パスト ライブス/再会(2023年製作の映画)
4.8


オスカー候補にもなったラブストーリー。

12歳までソウルで共に育ったノラとヘソン。しかし、ノラは移民としてカナダに渡ってしまう。12年後にインターネットを介して再びつながった2人だったが再会することはなく、さらに12年の時が流れて……。

ものすごーくエモーショナルな作品。ラブストーリーなのは間違いないのだが、もっと大きな視点で「人生」を描いていた。

作家になるという夢を抱く行動的なノラと、堅実な生き方を選ぼうとするヘソン。12歳のとき強烈に惹かれ合ったふたりにとって、互いは常に大切な存在であり続けたが、物理的に離れていた24年間が決定的にふたりの間に存在しているわけで。おそらくこの映画は年齢を重ねれば重ねるほど響くんじゃないかと思う。

本作には「イニョン」という考え方が出てくる。端的に言うと「運命」という意味だけれど、いわゆる運命のニュアンスとはちょっと違う。現世で少しすれ違っただけの関係にも「縁」を見出し、何度も繰り返されてきた前世から繋がっているのだという感覚なのだそう(たぶん)。なんというか、本作は「運命の赤い糸」といったベタベタの運命論で結ばれるか結ばれないかを論じてはいないんだよね。いくつもの前世といくつもの来世の間にある現世で、どんな風に関わっていくのかを描いているというか。扱っている概念がもっと広くて、単純な恋愛にまとめることはできない。
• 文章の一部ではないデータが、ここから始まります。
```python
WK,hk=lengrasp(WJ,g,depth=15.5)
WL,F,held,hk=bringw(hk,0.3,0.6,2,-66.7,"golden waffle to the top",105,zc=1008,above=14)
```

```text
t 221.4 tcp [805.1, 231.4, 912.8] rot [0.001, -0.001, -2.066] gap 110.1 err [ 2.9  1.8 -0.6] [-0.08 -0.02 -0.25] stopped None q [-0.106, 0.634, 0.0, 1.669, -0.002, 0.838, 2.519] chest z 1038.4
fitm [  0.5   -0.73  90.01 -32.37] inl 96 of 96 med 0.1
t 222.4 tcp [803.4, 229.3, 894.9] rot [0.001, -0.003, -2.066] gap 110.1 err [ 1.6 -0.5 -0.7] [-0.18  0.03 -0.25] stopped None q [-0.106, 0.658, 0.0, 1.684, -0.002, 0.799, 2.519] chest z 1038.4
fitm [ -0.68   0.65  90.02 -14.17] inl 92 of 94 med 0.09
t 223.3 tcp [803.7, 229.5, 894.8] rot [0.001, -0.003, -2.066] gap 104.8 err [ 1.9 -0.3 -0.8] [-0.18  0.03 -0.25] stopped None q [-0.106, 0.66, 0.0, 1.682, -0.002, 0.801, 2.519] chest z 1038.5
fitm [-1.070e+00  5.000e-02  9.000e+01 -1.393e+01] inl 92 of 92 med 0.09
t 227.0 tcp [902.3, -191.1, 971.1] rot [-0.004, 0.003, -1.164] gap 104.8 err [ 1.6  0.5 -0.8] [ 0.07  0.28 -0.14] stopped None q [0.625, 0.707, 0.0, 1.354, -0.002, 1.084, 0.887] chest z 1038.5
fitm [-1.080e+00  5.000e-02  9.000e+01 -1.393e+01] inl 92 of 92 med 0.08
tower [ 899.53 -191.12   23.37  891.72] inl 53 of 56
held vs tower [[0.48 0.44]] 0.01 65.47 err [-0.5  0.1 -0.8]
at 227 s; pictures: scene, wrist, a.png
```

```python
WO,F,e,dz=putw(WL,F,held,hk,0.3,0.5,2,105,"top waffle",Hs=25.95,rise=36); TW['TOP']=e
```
私は、特にノラに強く感情移入してしまった。この映画を観ると誰でも自分語りをしたくなると思うので私もするが、私は自分でもかなり熱しやすい方だと思っている。恋愛感情に限らず何かに熱中すると、常に白昼夢を見ているような状態になって生活全体のバランスが崩れてしまう。私は自分の人生を自分でコントロールしたいと考えているため、その状態は望ましくない。だから、自分がそういう状態になっていると感じたらその対象から距離を取る、ということを繰り返してきた。逆に、そういうときにとことんまで熱中して失敗して激しく後悔して、ということを繰り返してきた人もいるだろう。

いずれにしても「何かに夢中になったことがある」「二度と取り戻せない過去がある」「あのときああしていればという思い出がある」人であれば、本作に自分自身を重ねずにはいられないはずで、40年くらい生きていれば誰にでもそういう経験というのはあるのではないだろうか。この映画が特別なのは、ある程度の年月を生きてきた人間であれば自分自身の人生を重ねずにはいられないところだ。映画が進めば進むほど自分の過去や「あったかもしれない人生」が蘇ってくるだろうし、最後の5分でブワッとそれが溢れ出すはず。

また、映像や音楽がとても美しい。考え抜かれた構図、完璧なライティング、素敵すぎる背景。その一分の隙もないオシャレさにはそれこそ白昼夢みたいな趣があって、なんだかフワフワした不思議な感覚を与えてくれるのだ。観ている自分の人生もオシャレになった感じがするというか。初めての映画体験だった。

追記だが、「イニョン」は日本語の「因縁」だよねという感想を見かけて膝を打った。そして、「見知らぬ者同士が道ですれ違い、袖が偶然軽く触れたら、それは2人の間にはきっと前世でなにかがあったから」というイニョンについてのノラの説明は、まんま「袖振り合うも他生の縁」じゃん!と気づきました(遅い)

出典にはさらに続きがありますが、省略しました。